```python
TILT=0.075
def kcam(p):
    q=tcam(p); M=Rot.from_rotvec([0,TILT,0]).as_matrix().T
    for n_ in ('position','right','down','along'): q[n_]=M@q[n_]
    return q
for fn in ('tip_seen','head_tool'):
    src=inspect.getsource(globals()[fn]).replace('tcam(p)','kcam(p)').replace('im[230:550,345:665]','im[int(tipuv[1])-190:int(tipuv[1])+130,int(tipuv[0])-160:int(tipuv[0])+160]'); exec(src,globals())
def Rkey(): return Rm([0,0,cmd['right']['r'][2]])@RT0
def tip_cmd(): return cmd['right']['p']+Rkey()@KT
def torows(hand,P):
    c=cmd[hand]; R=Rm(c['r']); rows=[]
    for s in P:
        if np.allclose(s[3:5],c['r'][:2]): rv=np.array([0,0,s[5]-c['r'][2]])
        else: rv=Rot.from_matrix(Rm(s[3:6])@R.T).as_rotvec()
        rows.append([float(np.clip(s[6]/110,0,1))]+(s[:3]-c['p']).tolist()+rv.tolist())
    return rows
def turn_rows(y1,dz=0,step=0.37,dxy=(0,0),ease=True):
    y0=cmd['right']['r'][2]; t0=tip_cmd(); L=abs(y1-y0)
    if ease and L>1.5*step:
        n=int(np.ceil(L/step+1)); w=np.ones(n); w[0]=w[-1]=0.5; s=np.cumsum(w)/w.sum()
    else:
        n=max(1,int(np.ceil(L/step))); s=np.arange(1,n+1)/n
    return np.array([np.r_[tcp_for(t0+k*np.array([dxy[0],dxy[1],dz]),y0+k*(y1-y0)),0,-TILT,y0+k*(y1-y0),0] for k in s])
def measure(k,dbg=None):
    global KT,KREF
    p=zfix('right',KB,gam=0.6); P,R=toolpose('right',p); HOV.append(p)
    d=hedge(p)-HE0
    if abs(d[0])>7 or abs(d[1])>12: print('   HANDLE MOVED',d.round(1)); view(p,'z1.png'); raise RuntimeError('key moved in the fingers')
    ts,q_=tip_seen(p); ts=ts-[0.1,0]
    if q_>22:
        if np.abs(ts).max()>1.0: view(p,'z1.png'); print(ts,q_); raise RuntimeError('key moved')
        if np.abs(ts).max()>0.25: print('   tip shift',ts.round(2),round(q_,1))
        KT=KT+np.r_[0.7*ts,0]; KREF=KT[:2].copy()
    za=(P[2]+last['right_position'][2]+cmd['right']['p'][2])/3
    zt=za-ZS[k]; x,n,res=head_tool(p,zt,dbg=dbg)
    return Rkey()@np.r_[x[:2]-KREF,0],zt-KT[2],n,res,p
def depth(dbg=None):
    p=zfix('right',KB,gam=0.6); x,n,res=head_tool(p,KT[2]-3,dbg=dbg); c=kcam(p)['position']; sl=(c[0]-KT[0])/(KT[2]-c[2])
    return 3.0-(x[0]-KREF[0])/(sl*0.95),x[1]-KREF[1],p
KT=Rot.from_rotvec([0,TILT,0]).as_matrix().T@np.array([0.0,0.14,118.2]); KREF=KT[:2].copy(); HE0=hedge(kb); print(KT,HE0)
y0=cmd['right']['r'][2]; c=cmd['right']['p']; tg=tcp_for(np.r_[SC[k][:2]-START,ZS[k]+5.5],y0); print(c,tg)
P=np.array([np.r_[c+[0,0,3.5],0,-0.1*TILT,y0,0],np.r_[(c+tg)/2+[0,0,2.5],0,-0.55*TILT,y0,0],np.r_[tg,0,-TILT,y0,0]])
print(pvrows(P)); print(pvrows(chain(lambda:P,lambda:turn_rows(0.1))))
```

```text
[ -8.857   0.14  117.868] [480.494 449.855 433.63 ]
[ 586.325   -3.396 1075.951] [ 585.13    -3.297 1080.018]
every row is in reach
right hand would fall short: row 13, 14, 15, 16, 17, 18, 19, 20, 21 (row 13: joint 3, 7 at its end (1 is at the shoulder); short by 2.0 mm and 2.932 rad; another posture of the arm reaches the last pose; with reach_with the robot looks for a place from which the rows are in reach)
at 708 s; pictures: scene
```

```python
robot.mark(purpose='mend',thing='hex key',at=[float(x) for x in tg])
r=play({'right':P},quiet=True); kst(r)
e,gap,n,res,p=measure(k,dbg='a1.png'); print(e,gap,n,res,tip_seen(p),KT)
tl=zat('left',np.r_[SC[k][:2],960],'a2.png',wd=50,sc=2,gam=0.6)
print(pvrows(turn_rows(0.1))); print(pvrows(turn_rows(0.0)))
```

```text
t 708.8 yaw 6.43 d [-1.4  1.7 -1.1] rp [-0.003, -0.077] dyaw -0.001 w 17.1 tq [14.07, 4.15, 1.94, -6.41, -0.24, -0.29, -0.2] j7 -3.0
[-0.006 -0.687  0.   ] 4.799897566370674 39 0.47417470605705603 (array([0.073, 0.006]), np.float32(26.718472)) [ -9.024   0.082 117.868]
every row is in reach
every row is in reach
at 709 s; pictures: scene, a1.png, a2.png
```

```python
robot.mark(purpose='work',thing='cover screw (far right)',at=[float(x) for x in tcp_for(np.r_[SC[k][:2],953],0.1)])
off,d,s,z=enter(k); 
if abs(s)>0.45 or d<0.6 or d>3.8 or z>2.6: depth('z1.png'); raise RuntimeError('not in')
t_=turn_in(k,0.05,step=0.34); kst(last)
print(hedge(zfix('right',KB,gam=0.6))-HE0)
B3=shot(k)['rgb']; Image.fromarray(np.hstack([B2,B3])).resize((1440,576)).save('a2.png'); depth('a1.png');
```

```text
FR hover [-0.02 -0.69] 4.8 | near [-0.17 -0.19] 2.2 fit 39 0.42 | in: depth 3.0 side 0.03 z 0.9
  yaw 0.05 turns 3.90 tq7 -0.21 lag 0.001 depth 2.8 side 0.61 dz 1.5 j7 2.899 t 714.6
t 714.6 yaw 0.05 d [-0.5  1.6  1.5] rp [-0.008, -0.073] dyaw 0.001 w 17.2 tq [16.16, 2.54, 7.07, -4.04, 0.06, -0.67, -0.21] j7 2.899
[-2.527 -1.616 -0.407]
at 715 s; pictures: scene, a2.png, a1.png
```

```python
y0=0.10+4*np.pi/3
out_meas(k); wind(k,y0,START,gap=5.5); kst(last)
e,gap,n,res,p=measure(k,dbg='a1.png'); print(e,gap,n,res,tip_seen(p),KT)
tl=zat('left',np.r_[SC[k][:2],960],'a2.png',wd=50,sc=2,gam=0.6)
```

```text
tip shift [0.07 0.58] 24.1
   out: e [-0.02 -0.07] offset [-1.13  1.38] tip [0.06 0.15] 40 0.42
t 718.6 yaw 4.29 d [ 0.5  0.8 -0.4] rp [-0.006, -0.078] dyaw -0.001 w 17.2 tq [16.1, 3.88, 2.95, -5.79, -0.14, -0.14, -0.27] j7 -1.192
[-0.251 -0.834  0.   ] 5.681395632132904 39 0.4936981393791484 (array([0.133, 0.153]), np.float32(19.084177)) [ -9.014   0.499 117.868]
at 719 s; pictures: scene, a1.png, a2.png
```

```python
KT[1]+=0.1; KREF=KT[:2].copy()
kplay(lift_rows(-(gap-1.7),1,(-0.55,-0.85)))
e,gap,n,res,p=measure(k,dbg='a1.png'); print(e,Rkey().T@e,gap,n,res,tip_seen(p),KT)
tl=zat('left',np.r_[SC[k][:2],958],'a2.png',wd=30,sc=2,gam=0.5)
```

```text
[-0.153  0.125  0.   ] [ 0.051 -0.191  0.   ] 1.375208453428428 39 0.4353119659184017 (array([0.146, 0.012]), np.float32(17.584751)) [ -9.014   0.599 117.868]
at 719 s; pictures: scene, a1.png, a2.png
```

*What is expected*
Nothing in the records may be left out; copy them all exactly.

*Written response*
```python
TILT=0.075
def kcam(p):
    q=tcam(p); M=Rot.from_rotvec([0,TILT,0]).as_matrix().T
    for n_ in ('position','right','down','along'): q[n_]=M@q[n_]
    return q
for fn in ('tip_seen','head_tool'):
    src=inspect.getsource(globals()[fn]).replace('tcam(p)','kcam(p)').replace('im[230:550,345:665]','im[int(tipuv[1])-190:int(tipuv[1])+130,int(tipuv[0])-160:int(tipuv[0])+160]'); exec(src,globals())
def Rkey(): return Rm([0,0,cmd['right']['r'][2]])@RT0
def tip_cmd(): return cmd['right']['p']+Rkey()@KT
def torows(hand,P):
    c=cmd[hand]; R=Rm(c['r']); rows=[]
    for s in P:
        if np.allclose(s[3:5],c['r'][:2]): rv=np.array([0,0,s[5]-c['r'][2]])
        else: rv=Rot.from_matrix(Rm(s[3:6])@R.T).as_rotvec()
        rows.append([float(np.clip(s[6]/110,0,1))]+(s[:3]-c['p']).tolist()+rv.tolist())
    return rows
def turn_rows(y1,dz=0,step=0.37,dxy=(0,0),ease=True):
    y0=cmd['right']['r'][2]; t0=tip_cmd(); L=abs(y1-y0)
    if ease and L>1.5*step:
        n=int(np.ceil(L/step+1)); w=np.ones(n); w[0]=w[-1]=0.5; s=np.cumsum(w)/w.sum()
    else:
        n=max(1,int(np.ceil(L/step))); s=np.arange(1,n+1)/n
    return np.array([np.r_[tcp_for(t0+k*np.array([dxy[0],dxy[1],dz]),y0+k*(y1-y0)),0,-TILT,y0+k*(y1-y0),0] for k in s])
def measure(k,dbg=None):
    global KT,KREF
    p=zfix('right',KB,gam=0.6); P,R=toolpose('right',p); HOV.append(p)
    d=hedge(p)-HE0
    if abs(d[0])>7 or abs(d[1])>12: print('   HANDLE MOVED',d.round(1)); view(p,'z1.png'); raise RuntimeError('key moved in the fingers')
    ts,q_=tip_seen(p); ts=ts-[0.1,0]
    if q_>22:
        if np.abs(ts).max()>1.0: view(p,'z1.png'); print(ts,q_); raise RuntimeError('key moved')
        if np.abs(ts).max()>0.25: print('   tip shift',ts.round(2),round(q_,1))
        KT=KT+np.r_[0.7*ts,0]; KREF=KT[:2].copy()
    za=(P[2]+last['right_position'][2]+cmd['right']['p'][2])/3
    zt=za-ZS[k]; x,n,res=head_tool(p,zt,dbg=dbg)
    return Rkey()@np.r_[x[:2]-KREF,0],zt-KT[2],n,res,p
def depth(dbg=None):
    p=zfix('right',KB,gam=0.6); x,n,res=head_tool(p,KT[2]-3,dbg=dbg); c=kcam(p)['position']; sl=(c[0]-KT[0])/(KT[2]-c[2])
    return 3.0-(x[0]-KREF[0])/(sl*0.95),x[1]-KREF[1],p
KT=Rot.from_rotvec([0,TILT,0]).as_matrix().T@np.array([0.0,0.14,118.2]); KREF=KT[:2].copy(); HE0=hedge(kb); print(KT,HE0)
y0=cmd['right']['r'][2]; c=cmd['right']['p']; tg=tcp_for(np.r_[SC[k][:2]-START,ZS[k]+5.5],y0); print(c,tg)
P=np.array([np.r_[c+[0,0,3.5],0,-0.1*TILT,y0,0],np.r_[(c+tg)/2+[0,0,2.5],0,-0.55*TILT,y0,0],np.r_[tg,0,-TILT,y0,0]])
print(pvrows(P)); print(pvrows(chain(lambda:P,lambda:turn_rows(0.1))))
```

```text
[ -8.857   0.14  117.868] [480.494 449.855 433.63 ]
[ 586.325   -3.396 1075.951] [ 585.13    -3.297 1080.018]
every row is in reach
right hand would fall short: row 13, 14, 15, 16, 17, 18, 19, 20, 21 (row 13: joint 3, 7 at its end (1 is at the shoulder); short by 2.0 mm and 2.932 rad; another posture of the arm reaches the last pose; with reach_with the robot looks for a place from which the rows are in reach)
at 708 s; pictures: scene
```

```python
robot.mark(purpose='mend',thing='hex key',at=[float(x) for x in tg])
r=play({'right':P},quiet=True); kst(r)
e,gap,n,res,p=measure(k,dbg='a1.png'); print(e,gap,n,res,tip_seen(p),KT)
tl=zat('left',np.r_[SC[k][:2],960],'a2.png',wd=50,sc=2,gam=0.6)
print(pvrows(turn_rows(0.1))); print(pvrows(turn_rows(0.0)))
```

```text
t 708.8 yaw 6.43 d [-1.4  1.7 -1.1] rp [-0.003, -0.077] dyaw -0.001 w 17.1 tq [14.07, 4.15, 1.94, -6.41, -0.24, -0.29, -0.2] j7 -3.0
[-0.006 -0.687  0.   ] 4.799897566370674 39 0.47417470605705603 (array([0.073, 0.006]), np.float32(26.718472)) [ -9.024   0.082 117.868]
every row is in reach
every row is in reach
at 709 s; pictures: scene, a1.png, a2.png
```

```python
robot.mark(purpose='work',thing='cover screw (far right)',at=[float(x) for x in tcp_for(np.r_[SC[k][:2],953],0.1)])
off,d,s,z=enter(k); 
if abs(s)>0.45 or d<0.6 or d>3.8 or z>2.6: depth('z1.png'); raise RuntimeError('not in')
t_=turn_in(k,0.05,step=0.34); kst(last)
print(hedge(zfix('right',KB,gam=0.6))-HE0)
B3=shot(k)['rgb']; Image.fromarray(np.hstack([B2,B3])).resize((1440,576)).save('a2.png'); depth('a1.png');
```

```text
FR hover [-0.02 -0.69] 4.8 | near [-0.17 -0.19] 2.2 fit 39 0.42 | in: depth 3.0 side 0.03 z 0.9
  yaw 0.05 turns 3.90 tq7 -0.21 lag 0.001 depth 2.8 side 0.61 dz 1.5 j7 2.899 t 714.6
t 714.6 yaw 0.05 d [-0.5  1.6  1.5] rp [-0.008, -0.073] dyaw 0.001 w 17.2 tq [16.16, 2.54, 7.07, -4.04, 0.06, -0.67, -0.21] j7 2.899
[-2.527 -1.616 -0.407]
at 715 s; pictures: scene, a2.png, a1.png
```

```python
y0=0.10+4*np.pi/3
out_meas(k); wind(k,y0,START,gap=5.5); kst(last)
e,gap,n,res,p=measure(k,dbg='a1.png'); print(e,gap,n,res,tip_seen(p),KT)
tl=zat('left',np.r_[SC[k][:2],960],'a2.png',wd=50,sc=2,gam=0.6)
```

```text
tip shift [0.07 0.58] 24.1
   out: e [-0.02 -0.07] offset [-1.13  1.38] tip [0.06 0.15] 40 0.42
t 718.6 yaw 4.29 d [ 0.5  0.8 -0.4] rp [-0.006, -0.078] dyaw -0.001 w 17.2 tq [16.1, 3.88, 2.95, -5.79, -0.14, -0.14, -0.27] j7 -1.192
[-0.251 -0.834  0.   ] 5.681395632132904 39 0.4936981393791484 (array([0.133, 0.153]), np.float32(19.084177)) [ -9.014   0.499 117.868]
at 719 s; pictures: scene, a1.png, a2.png
```

```python
KT[1]+=0.1; KREF=KT[:2].copy()
kplay(lift_rows(-(gap-1.7),1,(-0.55,-0.85)))
e,gap,n,res,p=measure(k,dbg='a1.png'); print(e,Rkey().T@e,gap,n,res,tip_seen(p),KT)
tl=zat('left',np.r_[SC[k][:2],958],'a2.png',wd=30,sc=2,gam=0.5)
```

```text
[-0.153  0.125  0.   ] [ 0.051 -0.191  0.   ] 1.375208453428428 39 0.4353119659184017 (array([0.146, 0.012]), np.float32(17.584751)) [ -9.014   0.599 117.868]
at 719 s; pictures: scene, a1.png, a2.png
```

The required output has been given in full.